Song by Eminem

from the album The Slim Shady LP
- Released: February 23, 1999
- Recorded: 1998
- Genre: Hardcore hip hop
- Length: 3:46
- Label: Aftermath; Interscope;
- Songwriters: Marshall Mathers; Jeff Bass; Mark Bass;
- Producers: Bass Brothers; Eminem;

= Brain Damage (Eminem song) =

1999 song by Eminem

"Brain Damage" is a song by American rapper Eminem from his second studio album The Slim Shady LP (1999). It is about his experience with bullying as a child.

==Background==
The song finds Eminem rapping about his childhood experience of being bullied by a boy named DeAngelo Bailey, particularly recounting an incident of being severely beaten by him, with comic exaggeration. In the narrative, Bailey attacks Eminem in the school bathroom, breaking his nose on the urinal, soaking his clothes in blood, and choking him with even the principal coming in and helping the bully. Afterward, Eminem beats Bailey with a broomstick, standing over him with his foot on his chest. Later at home, Eminem suddenly loses his sight and his left ear is bleeding. His mother sees him, assumes he is on drugs, and in anger further injures him by beating him in the head with a remote control until his brain falls out.

In April 1999, Eminem stated in an interview with Rolling Stone, "Motherfucker used to beat the shit out of me. I was in fourth grade and he was in sixth. Everything in the song is true: One day he came in the bathroom, I was pissing, and he beat the shit out of me. Pissed all over myself. But that's not how I got really fucked up." He additionally said in an interview with The Washington Post in July 1999, "All of it is true except for when I say in eighth grade. It was really back in grade school. I think I was in the fourth grade and he was in the sixth grade. I changed little things up just to make the story a little bit more interesting. The whole story is true up until my brain falls out of my head." In the same year, DeAngelo Bailey admitted to bullying Eminem in a Rolling Stone interview: "He was the one we used to pick on. There was a bunch of us that used to mess with him. You know, bully-type things. We was having fun. Sometimes he'd fight back — depended on what mood he'd be in."

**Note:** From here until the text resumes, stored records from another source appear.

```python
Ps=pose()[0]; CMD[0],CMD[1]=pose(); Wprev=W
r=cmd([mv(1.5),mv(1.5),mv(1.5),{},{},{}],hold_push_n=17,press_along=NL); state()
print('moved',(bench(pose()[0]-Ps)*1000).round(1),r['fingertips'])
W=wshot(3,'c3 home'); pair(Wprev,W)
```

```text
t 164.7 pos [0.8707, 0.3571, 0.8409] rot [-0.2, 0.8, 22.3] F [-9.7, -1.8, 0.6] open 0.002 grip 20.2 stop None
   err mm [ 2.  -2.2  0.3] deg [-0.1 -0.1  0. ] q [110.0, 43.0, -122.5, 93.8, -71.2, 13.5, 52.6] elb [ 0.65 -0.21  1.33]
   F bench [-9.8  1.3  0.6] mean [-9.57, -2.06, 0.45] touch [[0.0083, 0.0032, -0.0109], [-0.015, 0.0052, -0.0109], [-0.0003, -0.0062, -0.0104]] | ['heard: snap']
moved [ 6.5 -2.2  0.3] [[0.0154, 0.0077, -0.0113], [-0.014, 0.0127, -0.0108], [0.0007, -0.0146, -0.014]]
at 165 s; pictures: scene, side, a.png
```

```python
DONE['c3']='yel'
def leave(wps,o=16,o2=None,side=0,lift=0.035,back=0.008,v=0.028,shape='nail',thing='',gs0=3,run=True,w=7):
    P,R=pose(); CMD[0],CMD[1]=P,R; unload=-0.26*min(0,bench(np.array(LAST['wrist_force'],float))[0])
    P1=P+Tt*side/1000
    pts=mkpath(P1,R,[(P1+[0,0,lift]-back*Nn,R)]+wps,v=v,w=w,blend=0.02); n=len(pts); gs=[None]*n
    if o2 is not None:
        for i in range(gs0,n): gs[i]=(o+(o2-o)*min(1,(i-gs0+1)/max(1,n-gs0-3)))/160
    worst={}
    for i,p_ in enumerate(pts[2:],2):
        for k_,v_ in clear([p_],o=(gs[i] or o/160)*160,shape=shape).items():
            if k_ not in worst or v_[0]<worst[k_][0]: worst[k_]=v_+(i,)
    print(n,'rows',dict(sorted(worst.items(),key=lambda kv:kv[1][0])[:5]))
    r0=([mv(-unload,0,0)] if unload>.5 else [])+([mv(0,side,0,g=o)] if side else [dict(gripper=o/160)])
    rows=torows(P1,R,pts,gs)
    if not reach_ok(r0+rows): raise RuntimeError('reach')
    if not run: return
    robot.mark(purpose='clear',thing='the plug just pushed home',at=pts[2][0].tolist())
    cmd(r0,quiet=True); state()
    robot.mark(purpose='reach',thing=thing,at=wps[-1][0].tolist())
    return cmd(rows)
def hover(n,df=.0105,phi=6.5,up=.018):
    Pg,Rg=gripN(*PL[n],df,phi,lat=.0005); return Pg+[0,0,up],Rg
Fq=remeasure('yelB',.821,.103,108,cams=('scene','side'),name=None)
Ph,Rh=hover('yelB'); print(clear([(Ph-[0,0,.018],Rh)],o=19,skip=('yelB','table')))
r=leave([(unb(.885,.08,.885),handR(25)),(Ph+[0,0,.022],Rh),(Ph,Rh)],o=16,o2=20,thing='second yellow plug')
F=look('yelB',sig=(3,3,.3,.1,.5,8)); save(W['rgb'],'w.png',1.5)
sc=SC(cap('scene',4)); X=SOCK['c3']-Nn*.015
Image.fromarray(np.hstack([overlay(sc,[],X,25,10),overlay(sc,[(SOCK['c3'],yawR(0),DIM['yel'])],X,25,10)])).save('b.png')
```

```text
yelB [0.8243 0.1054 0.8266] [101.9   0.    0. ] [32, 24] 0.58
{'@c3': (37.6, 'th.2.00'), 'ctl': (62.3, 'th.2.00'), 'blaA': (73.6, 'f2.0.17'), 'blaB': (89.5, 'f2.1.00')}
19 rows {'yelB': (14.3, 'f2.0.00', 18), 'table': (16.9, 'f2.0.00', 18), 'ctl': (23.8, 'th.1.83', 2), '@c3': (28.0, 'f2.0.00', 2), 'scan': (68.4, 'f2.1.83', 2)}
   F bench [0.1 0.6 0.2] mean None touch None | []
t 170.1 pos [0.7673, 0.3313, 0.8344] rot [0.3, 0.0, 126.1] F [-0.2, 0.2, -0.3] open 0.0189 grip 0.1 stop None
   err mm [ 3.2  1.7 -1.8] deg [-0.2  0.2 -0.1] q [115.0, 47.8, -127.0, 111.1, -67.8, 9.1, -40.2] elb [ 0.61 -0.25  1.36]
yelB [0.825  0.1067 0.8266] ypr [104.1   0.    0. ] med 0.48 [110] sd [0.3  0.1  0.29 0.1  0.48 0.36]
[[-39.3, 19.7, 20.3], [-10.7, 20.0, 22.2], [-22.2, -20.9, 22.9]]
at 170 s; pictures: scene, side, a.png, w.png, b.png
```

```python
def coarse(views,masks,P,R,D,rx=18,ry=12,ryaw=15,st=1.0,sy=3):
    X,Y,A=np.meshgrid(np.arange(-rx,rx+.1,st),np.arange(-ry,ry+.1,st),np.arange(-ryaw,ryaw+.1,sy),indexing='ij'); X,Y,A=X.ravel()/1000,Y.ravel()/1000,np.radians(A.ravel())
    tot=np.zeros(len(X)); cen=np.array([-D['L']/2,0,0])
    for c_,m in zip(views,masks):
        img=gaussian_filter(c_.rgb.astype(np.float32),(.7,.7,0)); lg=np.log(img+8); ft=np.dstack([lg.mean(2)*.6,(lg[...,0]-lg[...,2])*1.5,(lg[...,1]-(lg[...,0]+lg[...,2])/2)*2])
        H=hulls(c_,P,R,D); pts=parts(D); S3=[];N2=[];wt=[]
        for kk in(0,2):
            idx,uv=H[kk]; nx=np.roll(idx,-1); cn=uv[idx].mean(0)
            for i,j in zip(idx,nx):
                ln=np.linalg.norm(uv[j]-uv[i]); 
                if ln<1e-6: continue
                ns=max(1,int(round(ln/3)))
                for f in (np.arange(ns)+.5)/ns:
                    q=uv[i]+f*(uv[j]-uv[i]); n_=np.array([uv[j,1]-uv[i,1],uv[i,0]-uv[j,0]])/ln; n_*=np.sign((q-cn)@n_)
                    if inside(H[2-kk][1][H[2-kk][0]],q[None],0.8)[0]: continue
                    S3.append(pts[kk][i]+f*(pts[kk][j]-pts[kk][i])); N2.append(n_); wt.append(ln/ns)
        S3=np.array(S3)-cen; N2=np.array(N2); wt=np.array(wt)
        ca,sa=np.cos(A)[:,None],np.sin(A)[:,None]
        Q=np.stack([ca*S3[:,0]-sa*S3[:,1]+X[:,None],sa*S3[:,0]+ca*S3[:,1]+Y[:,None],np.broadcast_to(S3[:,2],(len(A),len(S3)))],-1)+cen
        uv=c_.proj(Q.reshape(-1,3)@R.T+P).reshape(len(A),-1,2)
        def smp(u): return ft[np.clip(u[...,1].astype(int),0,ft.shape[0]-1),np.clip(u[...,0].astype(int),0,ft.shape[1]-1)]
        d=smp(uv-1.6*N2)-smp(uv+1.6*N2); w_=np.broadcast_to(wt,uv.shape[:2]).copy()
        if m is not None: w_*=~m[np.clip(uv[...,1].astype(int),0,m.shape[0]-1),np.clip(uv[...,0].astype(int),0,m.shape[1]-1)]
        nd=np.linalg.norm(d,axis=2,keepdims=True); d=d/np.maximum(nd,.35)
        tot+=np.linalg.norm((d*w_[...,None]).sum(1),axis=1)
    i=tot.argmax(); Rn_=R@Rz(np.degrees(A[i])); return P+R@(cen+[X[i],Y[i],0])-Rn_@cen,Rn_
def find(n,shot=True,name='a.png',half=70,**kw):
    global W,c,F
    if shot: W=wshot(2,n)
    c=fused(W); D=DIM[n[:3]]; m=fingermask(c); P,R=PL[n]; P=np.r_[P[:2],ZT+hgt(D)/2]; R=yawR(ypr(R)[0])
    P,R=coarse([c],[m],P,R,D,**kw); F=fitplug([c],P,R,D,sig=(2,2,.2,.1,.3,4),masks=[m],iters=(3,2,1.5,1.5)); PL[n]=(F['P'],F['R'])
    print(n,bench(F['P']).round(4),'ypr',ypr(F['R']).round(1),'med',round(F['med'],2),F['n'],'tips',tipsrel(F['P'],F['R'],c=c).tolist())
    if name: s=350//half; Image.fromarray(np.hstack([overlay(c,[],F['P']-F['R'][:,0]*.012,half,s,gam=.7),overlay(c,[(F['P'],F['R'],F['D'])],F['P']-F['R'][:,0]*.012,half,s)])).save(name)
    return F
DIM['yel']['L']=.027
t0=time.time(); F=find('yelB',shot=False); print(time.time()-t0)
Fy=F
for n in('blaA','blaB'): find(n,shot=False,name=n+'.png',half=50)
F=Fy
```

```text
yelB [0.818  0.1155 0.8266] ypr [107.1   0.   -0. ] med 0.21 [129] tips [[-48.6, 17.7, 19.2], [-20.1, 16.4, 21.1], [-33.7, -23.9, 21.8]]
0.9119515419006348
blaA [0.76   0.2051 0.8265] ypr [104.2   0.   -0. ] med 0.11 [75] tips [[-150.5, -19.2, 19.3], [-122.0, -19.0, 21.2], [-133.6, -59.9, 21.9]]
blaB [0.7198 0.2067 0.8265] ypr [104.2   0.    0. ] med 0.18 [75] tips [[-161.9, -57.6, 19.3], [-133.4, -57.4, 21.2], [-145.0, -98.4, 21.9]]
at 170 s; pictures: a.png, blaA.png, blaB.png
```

While students at Dort Elementary School, Bailey allegedly subjected Eminem to a series of assaults over a period of four months, culminating in an incident in January 1982 in which Bailey threw a snowball at Eminem and hit him into a snowbank, causing Eminem to black out and be hospitalized for traumatic brain injury. Eminem's mother Debbie Mathers later reported, "He had a cerebral hemorrhage and was in and out of consciousness for five days. The doctors had given up on him, but I wouldn't give up on my son." She sued Roseville Community Schools for this in 1982, stating her son suffered a cerebral concussion, post-traumatic headaches, post-concussion syndrome, intermittent loss of vision and hearing, nausea and antisocial behavior as a result. The suit was dismissed in 1983; a Macomb County, Michigan judge said the schools were immune from lawsuits. As for the assault, Bailey boasted to Rolling Stone, "Yeah, we flipped him right on his head at recess. When we didn't see him moving, we took off running. We lied and said he slipped on the ice. He was a wild kid, but back then we thought it was stupid. Hey, you have his phone number?"

==Lawsuit==

In August 2001, DeAngelo Bailey filed a $1 million lawsuit against Eminem for slander and invasion of privacy, claiming he only "bumped" him and gave him a "little shove". In 2003, the lawsuit was dismissed by judge Deborah Servitto, who wrote her ruling in the form of rap-like rhyme: "Mr. Bailey complains that his rap is trash / So he's seeking compensation in the form of cash / Bailey thinks he's entitled to some monetary gain / Because Eminem used his name in vain / The lyrics are stories no one would take as fact / They're an exaggeration of a childish act / It is therefore this court's ultimate position / That Eminem is entitled to summary disposition." The verdict was upheld in 2005, and Bailey's lawyer ruled out any further appeals.